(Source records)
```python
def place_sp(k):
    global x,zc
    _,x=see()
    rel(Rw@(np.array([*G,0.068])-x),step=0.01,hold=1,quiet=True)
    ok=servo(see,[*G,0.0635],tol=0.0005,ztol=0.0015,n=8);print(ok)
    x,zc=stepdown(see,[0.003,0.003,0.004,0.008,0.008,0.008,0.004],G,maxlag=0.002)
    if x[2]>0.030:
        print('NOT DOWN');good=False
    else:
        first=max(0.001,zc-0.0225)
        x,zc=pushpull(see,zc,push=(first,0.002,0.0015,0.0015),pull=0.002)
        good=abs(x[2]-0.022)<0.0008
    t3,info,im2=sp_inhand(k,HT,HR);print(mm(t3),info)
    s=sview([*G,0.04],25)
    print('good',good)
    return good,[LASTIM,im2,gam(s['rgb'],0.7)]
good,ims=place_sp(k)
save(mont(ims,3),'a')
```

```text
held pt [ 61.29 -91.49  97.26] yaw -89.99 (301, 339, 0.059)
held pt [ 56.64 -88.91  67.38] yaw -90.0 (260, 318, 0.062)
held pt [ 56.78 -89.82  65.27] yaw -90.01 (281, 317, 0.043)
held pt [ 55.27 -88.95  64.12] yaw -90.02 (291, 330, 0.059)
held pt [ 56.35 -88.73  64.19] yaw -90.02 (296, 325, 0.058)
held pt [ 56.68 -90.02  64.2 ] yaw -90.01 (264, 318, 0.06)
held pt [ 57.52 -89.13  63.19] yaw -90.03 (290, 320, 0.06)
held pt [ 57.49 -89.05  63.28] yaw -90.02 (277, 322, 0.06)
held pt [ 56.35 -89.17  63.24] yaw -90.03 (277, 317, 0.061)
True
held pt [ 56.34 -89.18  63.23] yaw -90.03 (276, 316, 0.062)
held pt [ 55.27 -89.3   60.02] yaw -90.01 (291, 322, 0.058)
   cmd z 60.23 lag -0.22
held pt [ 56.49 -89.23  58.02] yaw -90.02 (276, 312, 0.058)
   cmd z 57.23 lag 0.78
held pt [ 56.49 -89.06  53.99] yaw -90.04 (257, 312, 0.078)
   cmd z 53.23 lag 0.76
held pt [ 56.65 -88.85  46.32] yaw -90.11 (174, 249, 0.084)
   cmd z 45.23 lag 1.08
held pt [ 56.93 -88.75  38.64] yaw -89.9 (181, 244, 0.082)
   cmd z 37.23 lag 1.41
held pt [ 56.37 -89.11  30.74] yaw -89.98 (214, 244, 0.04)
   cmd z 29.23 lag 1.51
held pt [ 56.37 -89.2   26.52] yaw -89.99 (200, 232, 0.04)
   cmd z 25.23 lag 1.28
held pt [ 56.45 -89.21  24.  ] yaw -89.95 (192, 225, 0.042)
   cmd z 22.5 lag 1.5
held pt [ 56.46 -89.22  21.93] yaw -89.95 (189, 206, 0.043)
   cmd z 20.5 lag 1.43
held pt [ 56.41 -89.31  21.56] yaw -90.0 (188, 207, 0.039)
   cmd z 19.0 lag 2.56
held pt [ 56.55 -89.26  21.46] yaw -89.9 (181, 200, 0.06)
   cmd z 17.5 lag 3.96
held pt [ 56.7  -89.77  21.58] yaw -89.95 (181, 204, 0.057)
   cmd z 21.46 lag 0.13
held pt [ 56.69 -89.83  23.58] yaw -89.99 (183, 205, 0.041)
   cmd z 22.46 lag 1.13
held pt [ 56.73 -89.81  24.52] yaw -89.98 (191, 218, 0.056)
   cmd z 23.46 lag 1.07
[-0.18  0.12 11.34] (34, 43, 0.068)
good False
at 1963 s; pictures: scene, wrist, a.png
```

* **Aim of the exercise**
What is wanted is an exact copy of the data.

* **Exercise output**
```python
def place_sp(k):
    global x,zc
    _,x=see()
    rel(Rw@(np.array([*G,0.068])-x),step=0.01,hold=1,quiet=True)
    ok=servo(see,[*G,0.0635],tol=0.0005,ztol=0.0015,n=8);print(ok)
    x,zc=stepdown(see,[0.003,0.003,0.004,0.008,0.008,0.008,0.004],G,maxlag=0.002)
    if x[2]>0.030:
        print('NOT DOWN');good=False
    else:
        first=max(0.001,zc-0.0225)
        x,zc=pushpull(see,zc,push=(first,0.002,0.0015,0.0015),pull=0.002)
        good=abs(x[2]-0.022)<0.0008
    t3,info,im2=sp_inhand(k,HT,HR);print(mm(t3),info)
    s=sview([*G,0.04],25)
    print('good',good)
    return good,[LASTIM,im2,gam(s['rgb'],0.7)]
good,ims=place_sp(k)
save(mont(ims,3),'a')
```

```text
held pt [ 61.29 -91.49  97.26] yaw -89.99 (301, 339, 0.059)
held pt [ 56.64 -88.91  67.38] yaw -90.0 (260, 318, 0.062)
held pt [ 56.78 -89.82  65.27] yaw -90.01 (281, 317, 0.043)
held pt [ 55.27 -88.95  64.12] yaw -90.02 (291, 330, 0.059)
held pt [ 56.35 -88.73  64.19] yaw -90.02 (296, 325, 0.058)
held pt [ 56.68 -90.02  64.2 ] yaw -90.01 (264, 318, 0.06)
held pt [ 57.52 -89.13  63.19] yaw -90.03 (290, 320, 0.06)
held pt [ 57.49 -89.05  63.28] yaw -90.02 (277, 322, 0.06)
held pt [ 56.35 -89.17  63.24] yaw -90.03 (277, 317, 0.061)
True
held pt [ 56.34 -89.18  63.23] yaw -90.03 (276, 316, 0.062)
held pt [ 55.27 -89.3   60.02] yaw -90.01 (291, 322, 0.058)
   cmd z 60.23 lag -0.22
held pt [ 56.49 -89.23  58.02] yaw -90.02 (276, 312, 0.058)
   cmd z 57.23 lag 0.78
held pt [ 56.49 -89.06  53.99] yaw -90.04 (257, 312, 0.078)
   cmd z 53.23 lag 0.76
held pt [ 56.65 -88.85  46.32] yaw -90.11 (174, 249, 0.084)
   cmd z 45.23 lag 1.08
held pt [ 56.93 -88.75  38.64] yaw -89.9 (181, 244, 0.082)
   cmd z 37.23 lag 1.41
held pt [ 56.37 -89.11  30.74] yaw -89.98 (214, 244, 0.04)
   cmd z 29.23 lag 1.51
held pt [ 56.37 -89.2   26.52] yaw -89.99 (200, 232, 0.04)
   cmd z 25.23 lag 1.28
held pt [ 56.45 -89.21  24.  ] yaw -89.95 (192, 225, 0.042)
   cmd z 22.5 lag 1.5
held pt [ 56.46 -89.22  21.93] yaw -89.95 (189, 206, 0.043)
   cmd z 20.5 lag 1.43
held pt [ 56.41 -89.31  21.56] yaw -90.0 (188, 207, 0.039)
   cmd z 19.0 lag 2.56
held pt [ 56.55 -89.26  21.46] yaw -89.9 (181, 200, 0.06)
   cmd z 17.5 lag 3.96
held pt [ 56.7  -89.77  21.58] yaw -89.95 (181, 204, 0.057)
   cmd z 21.46 lag 0.13
held pt [ 56.69 -89.83  23.58] yaw -89.99 (183, 205, 0.041)
   cmd z 22.46 lag 1.13
held pt [ 56.73 -89.81  24.52] yaw -89.98 (191, 218, 0.056)
   cmd z 23.46 lag 1.07
[-0.18  0.12 11.34] (34, 43, 0.068)
good False
at 1963 s; pictures: scene, wrist, a.png
```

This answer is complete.